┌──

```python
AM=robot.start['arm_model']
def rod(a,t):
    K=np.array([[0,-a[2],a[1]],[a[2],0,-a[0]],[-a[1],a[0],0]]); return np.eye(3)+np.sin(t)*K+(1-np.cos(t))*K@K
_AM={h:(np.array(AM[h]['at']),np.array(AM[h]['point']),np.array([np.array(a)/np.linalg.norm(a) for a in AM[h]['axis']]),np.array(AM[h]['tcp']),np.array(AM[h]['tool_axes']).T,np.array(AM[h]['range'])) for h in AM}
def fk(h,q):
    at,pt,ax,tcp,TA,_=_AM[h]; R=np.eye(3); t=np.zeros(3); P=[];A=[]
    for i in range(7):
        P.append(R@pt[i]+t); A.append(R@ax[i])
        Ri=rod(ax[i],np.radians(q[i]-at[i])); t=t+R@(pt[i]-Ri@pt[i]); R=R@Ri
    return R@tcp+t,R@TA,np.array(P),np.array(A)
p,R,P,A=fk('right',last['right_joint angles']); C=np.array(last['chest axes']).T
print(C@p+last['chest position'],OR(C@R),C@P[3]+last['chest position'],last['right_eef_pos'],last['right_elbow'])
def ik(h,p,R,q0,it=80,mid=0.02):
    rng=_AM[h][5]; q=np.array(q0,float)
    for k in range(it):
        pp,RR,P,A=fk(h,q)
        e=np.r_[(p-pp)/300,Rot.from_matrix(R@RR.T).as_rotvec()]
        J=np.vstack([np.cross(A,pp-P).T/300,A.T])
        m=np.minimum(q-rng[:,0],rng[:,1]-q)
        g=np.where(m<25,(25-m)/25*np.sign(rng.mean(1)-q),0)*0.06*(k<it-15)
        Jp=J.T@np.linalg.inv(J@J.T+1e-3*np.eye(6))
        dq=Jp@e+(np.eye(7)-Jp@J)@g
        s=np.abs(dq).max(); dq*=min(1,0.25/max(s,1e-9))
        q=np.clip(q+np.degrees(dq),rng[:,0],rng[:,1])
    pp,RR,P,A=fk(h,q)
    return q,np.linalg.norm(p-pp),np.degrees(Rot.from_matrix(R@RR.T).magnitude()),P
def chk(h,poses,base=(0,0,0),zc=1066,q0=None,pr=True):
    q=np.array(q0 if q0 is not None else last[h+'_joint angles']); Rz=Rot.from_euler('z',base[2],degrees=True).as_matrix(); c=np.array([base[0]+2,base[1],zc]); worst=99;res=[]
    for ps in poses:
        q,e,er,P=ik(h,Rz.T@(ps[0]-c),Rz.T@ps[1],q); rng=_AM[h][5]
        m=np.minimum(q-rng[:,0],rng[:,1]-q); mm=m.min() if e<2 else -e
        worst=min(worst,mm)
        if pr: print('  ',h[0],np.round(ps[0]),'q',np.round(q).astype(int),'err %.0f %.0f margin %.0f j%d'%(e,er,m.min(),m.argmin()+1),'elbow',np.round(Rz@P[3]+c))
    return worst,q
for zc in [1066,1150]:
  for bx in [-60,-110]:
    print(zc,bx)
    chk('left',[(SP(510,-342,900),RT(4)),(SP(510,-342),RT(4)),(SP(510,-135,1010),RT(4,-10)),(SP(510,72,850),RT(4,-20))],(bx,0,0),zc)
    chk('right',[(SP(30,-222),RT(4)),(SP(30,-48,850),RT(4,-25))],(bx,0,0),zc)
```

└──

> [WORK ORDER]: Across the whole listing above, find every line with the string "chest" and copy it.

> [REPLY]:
p,R,P,A=fk('right',last['right_joint angles']); C=np.array(last['chest axes']).T
print(C@p+last['chest position'],OR(C@R),C@P[3]+last['chest position'],last['right_eef_pos'],last['right_elbow'])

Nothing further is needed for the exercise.